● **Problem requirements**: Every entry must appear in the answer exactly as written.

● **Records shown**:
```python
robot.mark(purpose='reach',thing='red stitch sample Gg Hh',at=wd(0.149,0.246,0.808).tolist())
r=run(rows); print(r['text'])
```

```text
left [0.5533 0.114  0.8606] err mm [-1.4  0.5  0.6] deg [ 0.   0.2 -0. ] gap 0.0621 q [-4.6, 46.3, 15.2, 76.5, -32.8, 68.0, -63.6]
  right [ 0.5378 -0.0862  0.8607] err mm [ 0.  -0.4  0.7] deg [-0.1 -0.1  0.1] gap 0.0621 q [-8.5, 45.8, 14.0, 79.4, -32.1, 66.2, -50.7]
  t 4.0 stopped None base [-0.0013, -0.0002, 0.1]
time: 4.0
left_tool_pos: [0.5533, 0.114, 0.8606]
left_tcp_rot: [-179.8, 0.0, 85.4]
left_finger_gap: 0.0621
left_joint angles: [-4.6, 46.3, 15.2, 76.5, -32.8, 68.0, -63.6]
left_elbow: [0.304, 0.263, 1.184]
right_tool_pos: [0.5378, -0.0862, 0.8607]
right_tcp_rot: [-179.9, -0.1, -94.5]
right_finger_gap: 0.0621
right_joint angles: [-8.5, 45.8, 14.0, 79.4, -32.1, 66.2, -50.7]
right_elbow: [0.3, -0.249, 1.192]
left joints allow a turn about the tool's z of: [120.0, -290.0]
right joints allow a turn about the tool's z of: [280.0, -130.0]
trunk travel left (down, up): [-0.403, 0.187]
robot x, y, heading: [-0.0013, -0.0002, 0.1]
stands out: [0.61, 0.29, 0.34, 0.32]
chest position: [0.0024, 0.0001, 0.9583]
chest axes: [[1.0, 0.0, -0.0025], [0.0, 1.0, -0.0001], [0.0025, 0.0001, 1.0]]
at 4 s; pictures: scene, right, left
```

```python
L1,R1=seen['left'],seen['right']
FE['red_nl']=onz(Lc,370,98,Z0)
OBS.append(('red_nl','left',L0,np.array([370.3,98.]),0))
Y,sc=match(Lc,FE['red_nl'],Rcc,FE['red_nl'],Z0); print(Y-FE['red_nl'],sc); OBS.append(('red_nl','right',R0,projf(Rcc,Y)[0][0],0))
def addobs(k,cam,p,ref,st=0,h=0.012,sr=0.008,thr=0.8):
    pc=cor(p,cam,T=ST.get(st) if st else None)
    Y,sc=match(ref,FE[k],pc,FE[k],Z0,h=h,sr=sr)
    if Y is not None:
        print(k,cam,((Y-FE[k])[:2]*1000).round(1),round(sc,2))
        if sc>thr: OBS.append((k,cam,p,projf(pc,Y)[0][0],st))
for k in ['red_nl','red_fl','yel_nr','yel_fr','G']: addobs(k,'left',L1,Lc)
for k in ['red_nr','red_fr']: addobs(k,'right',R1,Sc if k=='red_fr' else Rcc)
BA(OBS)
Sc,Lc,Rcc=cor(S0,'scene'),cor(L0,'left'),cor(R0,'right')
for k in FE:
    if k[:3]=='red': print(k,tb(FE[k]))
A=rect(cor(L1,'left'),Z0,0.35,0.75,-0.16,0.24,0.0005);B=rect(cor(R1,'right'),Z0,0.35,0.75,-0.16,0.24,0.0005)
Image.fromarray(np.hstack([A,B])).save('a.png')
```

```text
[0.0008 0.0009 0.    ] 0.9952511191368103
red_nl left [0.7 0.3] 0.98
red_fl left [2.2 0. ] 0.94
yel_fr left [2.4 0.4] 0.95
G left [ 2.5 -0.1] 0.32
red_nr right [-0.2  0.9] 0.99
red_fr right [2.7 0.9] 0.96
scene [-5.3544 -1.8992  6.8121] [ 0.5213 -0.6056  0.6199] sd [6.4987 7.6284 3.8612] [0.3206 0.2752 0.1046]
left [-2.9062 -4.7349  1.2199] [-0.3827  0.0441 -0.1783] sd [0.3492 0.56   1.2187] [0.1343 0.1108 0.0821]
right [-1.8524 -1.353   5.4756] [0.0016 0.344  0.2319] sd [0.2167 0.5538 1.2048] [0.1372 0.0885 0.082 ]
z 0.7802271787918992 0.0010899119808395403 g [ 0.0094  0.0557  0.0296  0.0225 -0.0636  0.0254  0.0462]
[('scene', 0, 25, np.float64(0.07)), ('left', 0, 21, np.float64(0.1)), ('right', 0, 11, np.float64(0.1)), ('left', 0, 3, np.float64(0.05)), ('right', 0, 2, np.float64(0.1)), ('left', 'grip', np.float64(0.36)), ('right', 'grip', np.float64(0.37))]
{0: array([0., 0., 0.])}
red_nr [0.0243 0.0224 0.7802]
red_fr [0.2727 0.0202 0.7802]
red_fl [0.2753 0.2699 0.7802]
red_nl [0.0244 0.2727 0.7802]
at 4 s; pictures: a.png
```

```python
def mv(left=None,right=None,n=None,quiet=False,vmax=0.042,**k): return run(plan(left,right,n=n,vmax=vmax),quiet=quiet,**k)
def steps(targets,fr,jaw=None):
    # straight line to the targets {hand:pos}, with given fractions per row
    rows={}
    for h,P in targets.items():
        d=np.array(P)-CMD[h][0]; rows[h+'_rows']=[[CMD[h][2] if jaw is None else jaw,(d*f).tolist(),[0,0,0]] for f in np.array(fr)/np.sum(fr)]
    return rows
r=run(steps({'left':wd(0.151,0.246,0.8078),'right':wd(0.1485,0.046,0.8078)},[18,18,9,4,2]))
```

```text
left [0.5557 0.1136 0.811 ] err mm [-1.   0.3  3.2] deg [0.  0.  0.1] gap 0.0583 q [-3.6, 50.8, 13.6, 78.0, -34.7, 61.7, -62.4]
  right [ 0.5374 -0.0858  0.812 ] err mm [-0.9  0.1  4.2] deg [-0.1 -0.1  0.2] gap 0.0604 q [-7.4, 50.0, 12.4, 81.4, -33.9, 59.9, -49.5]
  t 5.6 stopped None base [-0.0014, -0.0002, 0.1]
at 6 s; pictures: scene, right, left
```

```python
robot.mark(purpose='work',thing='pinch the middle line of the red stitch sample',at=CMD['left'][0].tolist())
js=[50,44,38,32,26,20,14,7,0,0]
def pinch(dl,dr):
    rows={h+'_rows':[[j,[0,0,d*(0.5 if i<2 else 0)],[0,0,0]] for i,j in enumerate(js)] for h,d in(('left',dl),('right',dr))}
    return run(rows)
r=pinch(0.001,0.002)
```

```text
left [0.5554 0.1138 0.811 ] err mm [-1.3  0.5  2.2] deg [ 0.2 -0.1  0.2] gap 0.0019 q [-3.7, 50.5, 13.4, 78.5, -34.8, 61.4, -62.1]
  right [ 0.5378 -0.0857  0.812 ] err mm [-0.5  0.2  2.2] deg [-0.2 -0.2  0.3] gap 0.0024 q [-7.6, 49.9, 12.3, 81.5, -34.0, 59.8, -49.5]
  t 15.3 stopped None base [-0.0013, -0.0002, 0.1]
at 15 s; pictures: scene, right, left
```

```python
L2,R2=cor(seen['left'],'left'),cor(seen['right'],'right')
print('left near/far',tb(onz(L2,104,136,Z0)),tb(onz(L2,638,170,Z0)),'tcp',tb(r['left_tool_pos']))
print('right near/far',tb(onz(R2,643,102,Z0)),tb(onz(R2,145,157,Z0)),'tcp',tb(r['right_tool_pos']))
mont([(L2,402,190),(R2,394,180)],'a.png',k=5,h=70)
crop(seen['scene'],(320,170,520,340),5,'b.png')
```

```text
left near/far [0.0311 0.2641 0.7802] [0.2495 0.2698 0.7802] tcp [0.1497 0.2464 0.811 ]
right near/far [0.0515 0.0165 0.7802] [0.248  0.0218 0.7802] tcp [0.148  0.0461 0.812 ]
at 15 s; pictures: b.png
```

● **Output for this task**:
```python
robot.mark(purpose='reach',thing='red stitch sample Gg Hh',at=wd(0.149,0.246,0.808).tolist())
r=run(rows); print(r['text'])
```

```text
left [0.5533 0.114  0.8606] err mm [-1.4  0.5  0.6] deg [ 0.   0.2 -0. ] gap 0.0621 q [-4.6, 46.3, 15.2, 76.5, -32.8, 68.0, -63.6]
  right [ 0.5378 -0.0862  0.8607] err mm [ 0.  -0.4  0.7] deg [-0.1 -0.1  0.1] gap 0.0621 q [-8.5, 45.8, 14.0, 79.4, -32.1, 66.2, -50.7]
  t 4.0 stopped None base [-0.0013, -0.0002, 0.1]
time: 4.0
left_tool_pos: [0.5533, 0.114, 0.8606]
left_tcp_rot: [-179.8, 0.0, 85.4]
left_finger_gap: 0.0621
left_joint angles: [-4.6, 46.3, 15.2, 76.5, -32.8, 68.0, -63.6]
left_elbow: [0.304, 0.263, 1.184]
right_tool_pos: [0.5378, -0.0862, 0.8607]
right_tcp_rot: [-179.9, -0.1, -94.5]
right_finger_gap: 0.0621
right_joint angles: [-8.5, 45.8, 14.0, 79.4, -32.1, 66.2, -50.7]
right_elbow: [0.3, -0.249, 1.192]
left joints allow a turn about the tool's z of: [120.0, -290.0]
right joints allow a turn about the tool's z of: [280.0, -130.0]
trunk travel left (down, up): [-0.403, 0.187]
robot x, y, heading: [-0.0013, -0.0002, 0.1]
stands out: [0.61, 0.29, 0.34, 0.32]
chest position: [0.0024, 0.0001, 0.9583]
chest axes: [[1.0, 0.0, -0.0025], [0.0, 1.0, -0.0001], [0.0025, 0.0001, 1.0]]
at 4 s; pictures: scene, right, left
```

```python
L1,R1=seen['left'],seen['right']
FE['red_nl']=onz(Lc,370,98,Z0)
OBS.append(('red_nl','left',L0,np.array([370.3,98.]),0))
Y,sc=match(Lc,FE['red_nl'],Rcc,FE['red_nl'],Z0); print(Y-FE['red_nl'],sc); OBS.append(('red_nl','right',R0,projf(Rcc,Y)[0][0],0))
def addobs(k,cam,p,ref,st=0,h=0.012,sr=0.008,thr=0.8):
    pc=cor(p,cam,T=ST.get(st) if st else None)
    Y,sc=match(ref,FE[k],pc,FE[k],Z0,h=h,sr=sr)
    if Y is not None:
        print(k,cam,((Y-FE[k])[:2]*1000).round(1),round(sc,2))
        if sc>thr: OBS.append((k,cam,p,projf(pc,Y)[0][0],st))
for k in ['red_nl','red_fl','yel_nr','yel_fr','G']: addobs(k,'left',L1,Lc)
for k in ['red_nr','red_fr']: addobs(k,'right',R1,Sc if k=='red_fr' else Rcc)
BA(OBS)
Sc,Lc,Rcc=cor(S0,'scene'),cor(L0,'left'),cor(R0,'right')
for k in FE:
    if k[:3]=='red': print(k,tb(FE[k]))
A=rect(cor(L1,'left'),Z0,0.35,0.75,-0.16,0.24,0.0005);B=rect(cor(R1,'right'),Z0,0.35,0.75,-0.16,0.24,0.0005)
Image.fromarray(np.hstack([A,B])).save('a.png')
```

```text
[0.0008 0.0009 0.    ] 0.9952511191368103
red_nl left [0.7 0.3] 0.98
red_fl left [2.2 0. ] 0.94
yel_fr left [2.4 0.4] 0.95
G left [ 2.5 -0.1] 0.32
red_nr right [-0.2  0.9] 0.99
red_fr right [2.7 0.9] 0.96
scene [-5.3544 -1.8992  6.8121] [ 0.5213 -0.6056  0.6199] sd [6.4987 7.6284 3.8612] [0.3206 0.2752 0.1046]
left [-2.9062 -4.7349  1.2199] [-0.3827  0.0441 -0.1783] sd [0.3492 0.56   1.2187] [0.1343 0.1108 0.0821]
right [-1.8524 -1.353   5.4756] [0.0016 0.344  0.2319] sd [0.2167 0.5538 1.2048] [0.1372 0.0885 0.082 ]
z 0.7802271787918992 0.0010899119808395403 g [ 0.0094  0.0557  0.0296  0.0225 -0.0636  0.0254  0.0462]
[('scene', 0, 25, np.float64(0.07)), ('left', 0, 21, np.float64(0.1)), ('right', 0, 11, np.float64(0.1)), ('left', 0, 3, np.float64(0.05)), ('right', 0, 2, np.float64(0.1)), ('left', 'grip', np.float64(0.36)), ('right', 'grip', np.float64(0.37))]
{0: array([0., 0., 0.])}
red_nr [0.0243 0.0224 0.7802]
red_fr [0.2727 0.0202 0.7802]
red_fl [0.2753 0.2699 0.7802]
red_nl [0.0244 0.2727 0.7802]
at 4 s; pictures: a.png
```

```python
def mv(left=None,right=None,n=None,quiet=False,vmax=0.042,**k): return run(plan(left,right,n=n,vmax=vmax),quiet=quiet,**k)
def steps(targets,fr,jaw=None):
    # straight line to the targets {hand:pos}, with given fractions per row
    rows={}
    for h,P in targets.items():
        d=np.array(P)-CMD[h][0]; rows[h+'_rows']=[[CMD[h][2] if jaw is None else jaw,(d*f).tolist(),[0,0,0]] for f in np.array(fr)/np.sum(fr)]
    return rows
r=run(steps({'left':wd(0.151,0.246,0.8078),'right':wd(0.1485,0.046,0.8078)},[18,18,9,4,2]))
```

```text
left [0.5557 0.1136 0.811 ] err mm [-1.   0.3  3.2] deg [0.  0.  0.1] gap 0.0583 q [-3.6, 50.8, 13.6, 78.0, -34.7, 61.7, -62.4]
  right [ 0.5374 -0.0858  0.812 ] err mm [-0.9  0.1  4.2] deg [-0.1 -0.1  0.2] gap 0.0604 q [-7.4, 50.0, 12.4, 81.4, -33.9, 59.9, -49.5]
  t 5.6 stopped None base [-0.0014, -0.0002, 0.1]
at 6 s; pictures: scene, right, left
```

```python
robot.mark(purpose='work',thing='pinch the middle line of the red stitch sample',at=CMD['left'][0].tolist())
js=[50,44,38,32,26,20,14,7,0,0]
def pinch(dl,dr):
    rows={h+'_rows':[[j,[0,0,d*(0.5 if i<2 else 0)],[0,0,0]] for i,j in enumerate(js)] for h,d in(('left',dl),('right',dr))}
    return run(rows)
r=pinch(0.001,0.002)
```

```text
left [0.5554 0.1138 0.811 ] err mm [-1.3  0.5  2.2] deg [ 0.2 -0.1  0.2] gap 0.0019 q [-3.7, 50.5, 13.4, 78.5, -34.8, 61.4, -62.1]
  right [ 0.5378 -0.0857  0.812 ] err mm [-0.5  0.2  2.2] deg [-0.2 -0.2  0.3] gap 0.0024 q [-7.6, 49.9, 12.3, 81.5, -34.0, 59.8, -49.5]
  t 15.3 stopped None base [-0.0013, -0.0002, 0.1]
at 15 s; pictures: scene, right, left
```

```python
L2,R2=cor(seen['left'],'left'),cor(seen['right'],'right')
print('left near/far',tb(onz(L2,104,136,Z0)),tb(onz(L2,638,170,Z0)),'tcp',tb(r['left_tool_pos']))
print('right near/far',tb(onz(R2,643,102,Z0)),tb(onz(R2,145,157,Z0)),'tcp',tb(r['right_tool_pos']))
mont([(L2,402,190),(R2,394,180)],'a.png',k=5,h=70)
crop(seen['scene'],(320,170,520,340),5,'b.png')
```

```text
left near/far [0.0311 0.2641 0.7802] [0.2495 0.2698 0.7802] tcp [0.1497 0.2464 0.811 ]
right near/far [0.0515 0.0165 0.7802] [0.248  0.0218 0.7802] tcp [0.148  0.0461 0.812 ]
at 15 s; pictures: b.png
```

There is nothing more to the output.